In 1990, the company was fined $125,000 for selling discounted brand-name shoes that were actually poorly manufactured by those brands to be distributed only in Big 5 stores. For example, some New Balance models sold in Big 5 stores used a cardboard heel cup instead of a plastic heel cup. The investigation started when long-distance runner Gary Tuttle reported the oddly poor quality of the name-brand shoes he had purchased at Big 5 stores.

In 1997, Robert Miller and his son Steven G. Miller bought Big 5 back from Leonard Green & Partners, owners since 1992, by acquiring a majority stake. By then, the firm was making $400 million in revenue with 202 stores in 9 states.

In 2016, the company posted net sales of $1.02 billion with 432 stores in 11 States.

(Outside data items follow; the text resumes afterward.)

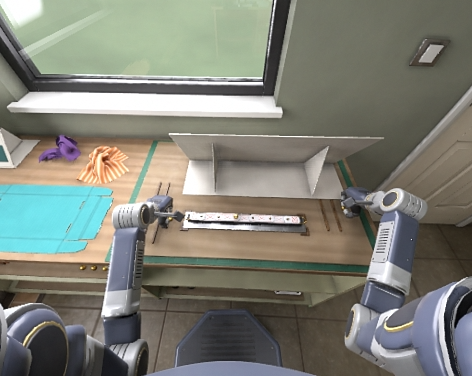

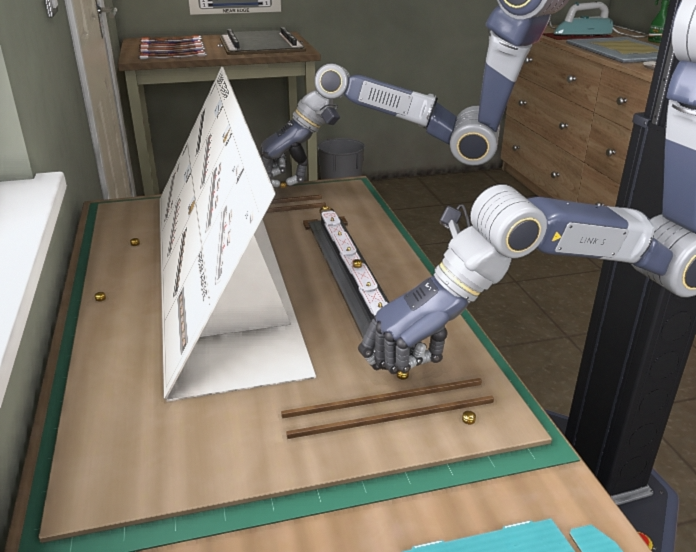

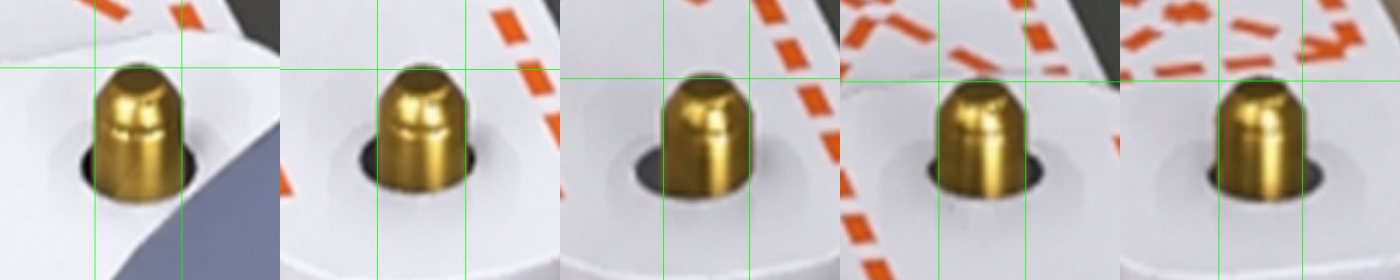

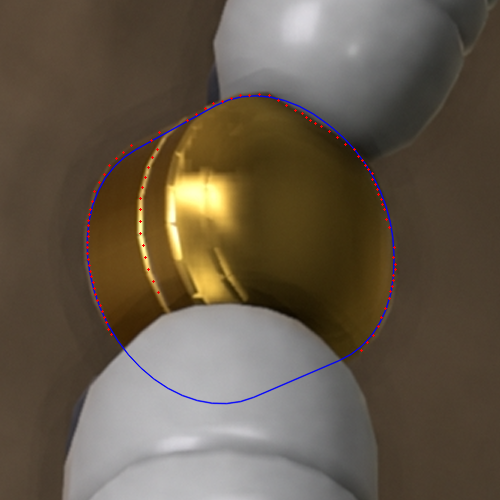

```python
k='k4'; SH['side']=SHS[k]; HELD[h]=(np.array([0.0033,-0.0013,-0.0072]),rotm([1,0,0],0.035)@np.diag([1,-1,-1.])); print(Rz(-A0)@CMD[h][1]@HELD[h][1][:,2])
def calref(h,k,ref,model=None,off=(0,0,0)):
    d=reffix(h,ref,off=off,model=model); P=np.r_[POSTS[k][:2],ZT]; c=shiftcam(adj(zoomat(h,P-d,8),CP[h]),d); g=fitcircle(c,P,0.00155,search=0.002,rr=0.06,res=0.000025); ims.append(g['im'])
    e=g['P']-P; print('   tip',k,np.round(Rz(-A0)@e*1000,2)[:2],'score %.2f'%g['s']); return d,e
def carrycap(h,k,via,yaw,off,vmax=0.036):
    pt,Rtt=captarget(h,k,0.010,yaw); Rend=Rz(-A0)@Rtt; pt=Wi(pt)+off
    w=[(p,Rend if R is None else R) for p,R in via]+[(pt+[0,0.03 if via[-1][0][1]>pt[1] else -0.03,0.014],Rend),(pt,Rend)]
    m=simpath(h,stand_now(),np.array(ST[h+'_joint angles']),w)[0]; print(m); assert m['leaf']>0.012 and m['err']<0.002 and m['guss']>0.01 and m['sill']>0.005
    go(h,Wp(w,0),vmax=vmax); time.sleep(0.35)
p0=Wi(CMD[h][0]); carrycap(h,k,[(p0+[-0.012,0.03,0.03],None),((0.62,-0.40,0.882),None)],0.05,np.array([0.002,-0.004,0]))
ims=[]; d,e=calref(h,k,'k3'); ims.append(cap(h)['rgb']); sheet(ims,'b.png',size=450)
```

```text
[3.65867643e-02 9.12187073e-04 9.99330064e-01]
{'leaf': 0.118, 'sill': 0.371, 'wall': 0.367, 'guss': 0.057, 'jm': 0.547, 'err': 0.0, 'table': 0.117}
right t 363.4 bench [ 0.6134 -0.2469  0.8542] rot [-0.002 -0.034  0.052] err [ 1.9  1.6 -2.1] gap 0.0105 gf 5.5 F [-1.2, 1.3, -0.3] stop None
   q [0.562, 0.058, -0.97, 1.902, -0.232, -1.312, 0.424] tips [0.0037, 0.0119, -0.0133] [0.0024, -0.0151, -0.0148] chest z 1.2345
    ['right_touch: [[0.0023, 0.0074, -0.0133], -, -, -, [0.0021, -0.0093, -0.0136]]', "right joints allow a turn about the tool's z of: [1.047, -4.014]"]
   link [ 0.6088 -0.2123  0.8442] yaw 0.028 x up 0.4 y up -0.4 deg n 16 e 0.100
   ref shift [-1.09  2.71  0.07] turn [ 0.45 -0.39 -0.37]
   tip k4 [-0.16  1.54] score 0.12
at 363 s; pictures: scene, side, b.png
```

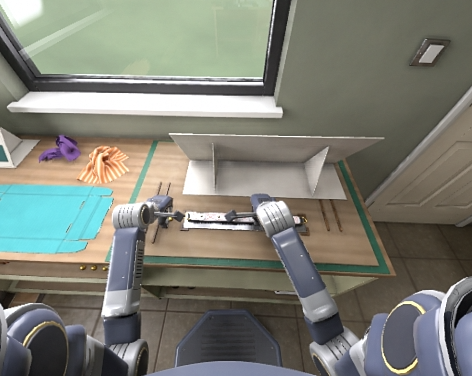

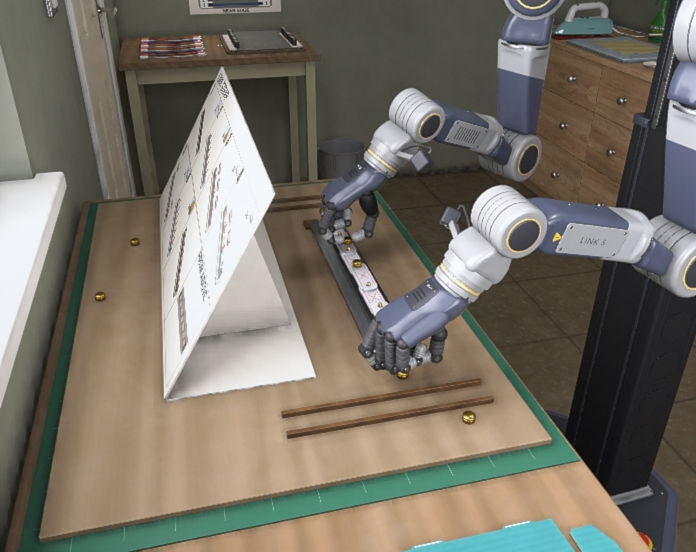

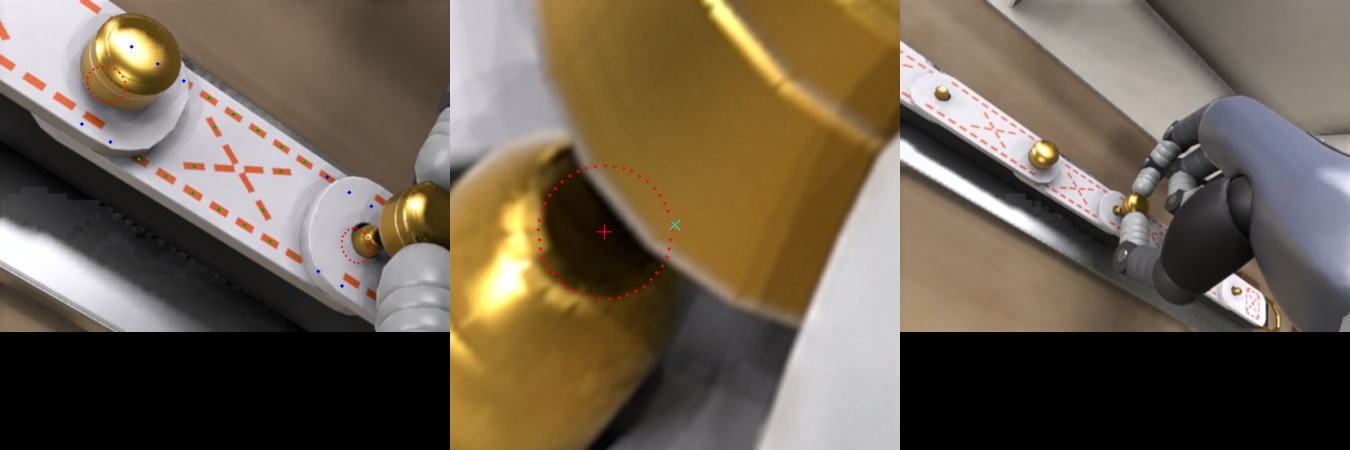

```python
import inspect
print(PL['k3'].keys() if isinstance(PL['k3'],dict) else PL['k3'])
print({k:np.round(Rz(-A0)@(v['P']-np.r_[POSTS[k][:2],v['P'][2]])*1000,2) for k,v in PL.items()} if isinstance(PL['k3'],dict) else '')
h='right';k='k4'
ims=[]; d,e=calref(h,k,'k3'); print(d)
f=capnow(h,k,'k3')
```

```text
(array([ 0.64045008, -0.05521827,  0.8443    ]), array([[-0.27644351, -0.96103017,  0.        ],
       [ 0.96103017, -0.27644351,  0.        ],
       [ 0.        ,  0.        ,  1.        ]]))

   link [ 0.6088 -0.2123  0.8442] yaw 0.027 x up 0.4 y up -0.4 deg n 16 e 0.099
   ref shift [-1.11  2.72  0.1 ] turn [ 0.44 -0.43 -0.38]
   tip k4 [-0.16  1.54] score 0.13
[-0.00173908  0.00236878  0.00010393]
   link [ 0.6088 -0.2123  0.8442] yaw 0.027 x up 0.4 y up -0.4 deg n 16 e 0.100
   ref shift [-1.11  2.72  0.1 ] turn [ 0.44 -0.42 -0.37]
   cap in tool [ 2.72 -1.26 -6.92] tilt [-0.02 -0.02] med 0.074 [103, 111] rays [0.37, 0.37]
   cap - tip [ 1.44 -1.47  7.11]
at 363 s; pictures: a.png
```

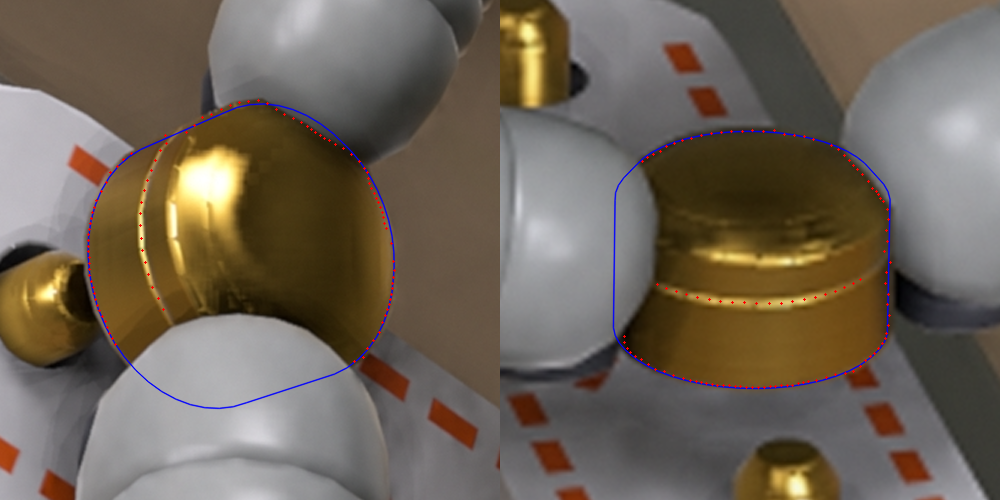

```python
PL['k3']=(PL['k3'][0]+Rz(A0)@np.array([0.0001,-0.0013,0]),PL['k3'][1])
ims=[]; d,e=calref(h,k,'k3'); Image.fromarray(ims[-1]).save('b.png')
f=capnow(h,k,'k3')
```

On June 29, 2025, Worldwide Golf Group and Capitol Hill Group reached an agreement valued at $33.6 million to acquire the company, with stockholders receiving $1.45 per share. On October 2, 2025, the transaction had been completed and Big 5 became a private company and merged with Worldwide Sports Holdings LLC. Big 5's common stock, which had traded under the ticker symbol BGFV, was delisted from the Nasdaq.

== Description ==
Big 5 is one of the largest sporting good retailers in the western United States. The average store is typically smaller than big-box competitors, with an average size of 12,000 square feet, but enables locations in both larger and smaller communities. The stores sell name-brand products and Big 5 products.

Big 5 stores sells firearms in some locations, but face local regulations regarding the secure sale of firearms.